UPDATED 14:00 EDT / NOVEMBER 27 2023

AI

Exclusive Q&A: Ahead of re:Invent, AWS chief Adam Selipsky lays out a broad AI strategy

As Amazon Web Services Chief Executive Adam Selipsky prepares for his third re:Invent conference, it’s no surprise that artificial intelligence dominates his thinking.

AWS needs a big boost given all the competition lately from the likes of Microsoft Corp., Google LLC and a raft of smaller clouds latching onto generative AI. Meanwhile, growth at Amazon.com Inc.’s cloud unit has slowed or flattened for seven quarters in a row as customers enjoy the flipside of the cloud: the ability to scale down as quickly as they scaled up. Selipsky, who has been CEO of AWS for well over two years — enough to have full responsibility for its results by now — has a lot to prove.

Although Selipsky couldn’t reveal much about new products coming at re:Invent, his focus in this interview on AWS’ ambitions with processors, the importance of AI model choices, and the central nature of data management provide some hints at what’s to come. The company is likely to announce its usual raft of new products, almost certainly focusing on AI, AI chips and other new infrastructure services to support it, and new data analysis tools.

Here’s the full interview, lightly edited for clarity:

Let’s start with the business. How do you think about the numbers now that we are in this new mode of AI growth driving changes in spending?

It’s been a very unusual couple of years economically, supply chain shocks, interest rate increases, inflation. And I’m hard-pressed to remember a year where customers have felt so uncertain about where the economy’s heading and so uncertain about their prospects. I’ve seen much better times. I’ve seen much worse times, but not such uncertain times. And as a result, I think some companies have decided to be conservative about their spending and their levels of investment.

As part of that, we have had a lot of customers who have been cost-optimizing their clouds. Why? Because it’s been a great feature of AWS — elasticity which we’ve been enabling literally from day one of the cloud. That’s the ability to rapidly grow and shrink your infrastructure. And guess what? We meant it. Airbnb shrank their infrastructure expense by 27% in just a few months. And they then bounced back rapidly once the travel and hospitality industry came back.  We help our customers lower their cost when it’s time for them to do so. And by the way, we think it’s good business for us. We think it engenders really strong long-term relationships.

If that’s the case, how should we as the industry think about the health of the new cloud business?

Our health is strong. Our growth rate obviously came down, over four- or six-quarter period. You saw in our last quarter that the growth rates had stabilized and now we’re cautiously optimistic that not all but a lot of the customers are through the cost optimization. And certainly if you look to the medium and long term, we feel very optimistic about the outlook for strong AWS growth. We’re still in the early days of the cloud.

We’ll get into the whole AI trend, especially with large language models and foundation models serving as the abstraction layer on the infrastructure. But first, what’s the most important thing you’re doing at the infrastructure level — silicon obviously, but what else?
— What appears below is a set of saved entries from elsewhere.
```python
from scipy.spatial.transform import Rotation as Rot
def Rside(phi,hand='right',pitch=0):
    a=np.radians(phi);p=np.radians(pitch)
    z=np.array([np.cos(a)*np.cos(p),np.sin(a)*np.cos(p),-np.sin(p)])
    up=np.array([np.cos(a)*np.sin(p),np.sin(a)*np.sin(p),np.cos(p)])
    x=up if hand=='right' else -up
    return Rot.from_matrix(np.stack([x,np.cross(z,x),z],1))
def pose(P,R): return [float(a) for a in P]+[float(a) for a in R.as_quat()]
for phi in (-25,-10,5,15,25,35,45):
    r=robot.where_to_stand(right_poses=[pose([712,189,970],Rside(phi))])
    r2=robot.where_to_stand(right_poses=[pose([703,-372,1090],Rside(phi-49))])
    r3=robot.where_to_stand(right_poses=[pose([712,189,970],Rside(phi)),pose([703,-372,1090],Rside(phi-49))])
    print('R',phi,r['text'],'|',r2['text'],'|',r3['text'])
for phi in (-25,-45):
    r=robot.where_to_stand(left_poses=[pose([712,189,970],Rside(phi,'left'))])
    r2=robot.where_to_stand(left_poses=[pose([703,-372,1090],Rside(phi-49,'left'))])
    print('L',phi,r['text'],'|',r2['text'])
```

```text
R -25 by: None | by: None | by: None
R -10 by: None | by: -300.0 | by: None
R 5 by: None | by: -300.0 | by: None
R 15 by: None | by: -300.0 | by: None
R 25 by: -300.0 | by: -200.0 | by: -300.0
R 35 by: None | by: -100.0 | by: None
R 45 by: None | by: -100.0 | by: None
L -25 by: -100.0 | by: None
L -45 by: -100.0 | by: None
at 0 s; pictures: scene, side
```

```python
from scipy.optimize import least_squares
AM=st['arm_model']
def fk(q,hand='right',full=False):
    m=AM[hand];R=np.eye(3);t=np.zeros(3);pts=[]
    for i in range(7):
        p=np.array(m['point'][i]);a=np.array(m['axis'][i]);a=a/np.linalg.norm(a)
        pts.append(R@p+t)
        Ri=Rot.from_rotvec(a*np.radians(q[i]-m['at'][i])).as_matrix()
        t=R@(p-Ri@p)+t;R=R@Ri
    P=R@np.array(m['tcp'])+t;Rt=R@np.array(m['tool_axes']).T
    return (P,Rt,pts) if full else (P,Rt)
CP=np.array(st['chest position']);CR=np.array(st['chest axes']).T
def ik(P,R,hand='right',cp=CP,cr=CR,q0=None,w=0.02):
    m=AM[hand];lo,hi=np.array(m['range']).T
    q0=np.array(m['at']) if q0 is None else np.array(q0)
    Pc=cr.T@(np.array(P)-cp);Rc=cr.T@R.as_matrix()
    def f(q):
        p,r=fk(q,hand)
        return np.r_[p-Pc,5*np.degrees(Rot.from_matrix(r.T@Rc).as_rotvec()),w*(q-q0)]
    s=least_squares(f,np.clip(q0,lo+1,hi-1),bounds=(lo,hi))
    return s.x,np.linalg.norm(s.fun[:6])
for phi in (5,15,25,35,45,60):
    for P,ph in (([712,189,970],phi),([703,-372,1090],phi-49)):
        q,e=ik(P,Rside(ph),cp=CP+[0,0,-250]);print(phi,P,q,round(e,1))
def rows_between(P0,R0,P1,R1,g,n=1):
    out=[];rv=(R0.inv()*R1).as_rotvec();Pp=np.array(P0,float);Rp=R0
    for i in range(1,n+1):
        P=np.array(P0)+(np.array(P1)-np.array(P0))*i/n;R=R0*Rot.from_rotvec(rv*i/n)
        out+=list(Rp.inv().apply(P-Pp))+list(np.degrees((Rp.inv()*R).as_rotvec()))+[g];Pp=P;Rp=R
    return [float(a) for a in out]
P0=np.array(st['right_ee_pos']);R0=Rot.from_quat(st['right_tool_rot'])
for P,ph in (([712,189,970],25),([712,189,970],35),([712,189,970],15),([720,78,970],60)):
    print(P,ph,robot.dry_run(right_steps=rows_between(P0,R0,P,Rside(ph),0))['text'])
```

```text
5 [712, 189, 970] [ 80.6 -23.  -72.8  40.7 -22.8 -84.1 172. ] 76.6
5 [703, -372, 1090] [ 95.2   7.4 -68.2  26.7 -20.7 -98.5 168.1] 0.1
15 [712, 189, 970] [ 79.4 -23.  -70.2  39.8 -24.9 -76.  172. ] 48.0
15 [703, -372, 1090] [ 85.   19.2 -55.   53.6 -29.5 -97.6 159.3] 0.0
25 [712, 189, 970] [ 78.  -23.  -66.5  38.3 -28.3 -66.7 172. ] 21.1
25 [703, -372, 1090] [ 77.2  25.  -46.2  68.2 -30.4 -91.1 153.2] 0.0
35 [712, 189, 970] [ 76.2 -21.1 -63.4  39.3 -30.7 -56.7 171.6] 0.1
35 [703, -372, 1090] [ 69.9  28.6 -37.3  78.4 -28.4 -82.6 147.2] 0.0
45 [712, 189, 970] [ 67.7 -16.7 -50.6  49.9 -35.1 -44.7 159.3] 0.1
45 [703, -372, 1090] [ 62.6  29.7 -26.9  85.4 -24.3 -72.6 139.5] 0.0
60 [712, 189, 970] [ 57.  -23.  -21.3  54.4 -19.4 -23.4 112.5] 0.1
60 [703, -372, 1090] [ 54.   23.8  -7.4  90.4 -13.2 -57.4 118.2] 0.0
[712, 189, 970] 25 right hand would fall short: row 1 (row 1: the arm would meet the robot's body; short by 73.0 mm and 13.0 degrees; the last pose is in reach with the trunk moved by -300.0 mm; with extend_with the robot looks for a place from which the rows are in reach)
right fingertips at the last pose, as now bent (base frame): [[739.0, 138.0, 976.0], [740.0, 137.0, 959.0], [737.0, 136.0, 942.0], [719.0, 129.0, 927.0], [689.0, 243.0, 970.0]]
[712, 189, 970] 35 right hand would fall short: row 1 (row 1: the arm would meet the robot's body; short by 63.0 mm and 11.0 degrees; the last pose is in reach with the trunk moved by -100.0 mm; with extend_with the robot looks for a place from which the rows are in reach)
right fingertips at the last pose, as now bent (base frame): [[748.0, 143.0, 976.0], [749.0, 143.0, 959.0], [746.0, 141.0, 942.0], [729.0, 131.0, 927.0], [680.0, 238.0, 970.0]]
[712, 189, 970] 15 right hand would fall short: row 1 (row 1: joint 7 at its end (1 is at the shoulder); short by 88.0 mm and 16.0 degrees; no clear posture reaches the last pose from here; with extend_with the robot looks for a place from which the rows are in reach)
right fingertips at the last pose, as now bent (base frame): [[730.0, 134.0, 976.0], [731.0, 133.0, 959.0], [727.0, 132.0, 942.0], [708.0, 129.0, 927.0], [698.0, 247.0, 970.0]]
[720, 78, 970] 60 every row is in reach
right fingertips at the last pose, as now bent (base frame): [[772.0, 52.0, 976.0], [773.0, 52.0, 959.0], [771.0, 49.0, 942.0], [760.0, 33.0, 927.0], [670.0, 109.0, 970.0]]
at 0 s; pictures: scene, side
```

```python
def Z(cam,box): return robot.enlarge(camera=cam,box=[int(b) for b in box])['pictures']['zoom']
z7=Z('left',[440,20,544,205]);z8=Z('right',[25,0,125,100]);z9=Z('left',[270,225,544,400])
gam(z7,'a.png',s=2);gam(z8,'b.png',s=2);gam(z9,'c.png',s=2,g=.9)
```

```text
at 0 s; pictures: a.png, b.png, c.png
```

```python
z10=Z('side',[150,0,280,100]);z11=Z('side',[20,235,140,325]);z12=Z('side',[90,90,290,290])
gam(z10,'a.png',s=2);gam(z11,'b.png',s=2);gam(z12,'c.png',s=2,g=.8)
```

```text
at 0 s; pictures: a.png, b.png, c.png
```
First, there’s still all of the non-generative AI activity, which remains really, really important — as important as generative AI is. So all of the other use cases, all of the other infrastructure that customers need. We continue to have by far the broadest and deepest set of capabilities across all cloud use cases. So we continue to work on our own custom chips. So I think you saw some other providers just announcing, you know, that in the future they will have V.1 chips and maybe they’ll only be for their own internal use. And you gotta wonder, are they not good enough for customers?

Meanwhile, Graviton 3 has been in the market for over a year now. And I guarantee you, we’re not stopping at Graviton 3. Each generation of our custom chips has provided industry-leading price-performance, industry-leading energy consumption. And each generation has had on average 25% price-performance improvements over our prior generation. So it’s really important that we keep innovating for general-purpose computing.We also keep advancing our technology in storage. S3 was the granddaddy of them all, the first cloud service we announced. We have really important innovations that help save customers money, like S3 intelligent tiering, which automatically moves your storage to more cost-effective tiers. S3 customers have saved over $2 billion since intelligent tiering.

I just came back from the supercomputer conference in Denver and you’re starting to see some other formations around architectural changes at the infrastructure level, chips and other things. Beyond and around the chips, people are doing things differently with network and compute to get what they need for gen AI. How are you using things like your partnership with Anthropic, for example, to work on the silicon? How’s this impacting the pr

Within the generative AI world, much like we think about layers of the stack for other AWS services, we think of gen AI as having three layers of the stack as well. It’s really important for our customers collectively that we innovate at all three layers of the stack. Not all of our competitors have seemingly taken the path of innovating at all layers of the stack. Some of them may be coming around, but you have to wonder how long it’ll take them to get there.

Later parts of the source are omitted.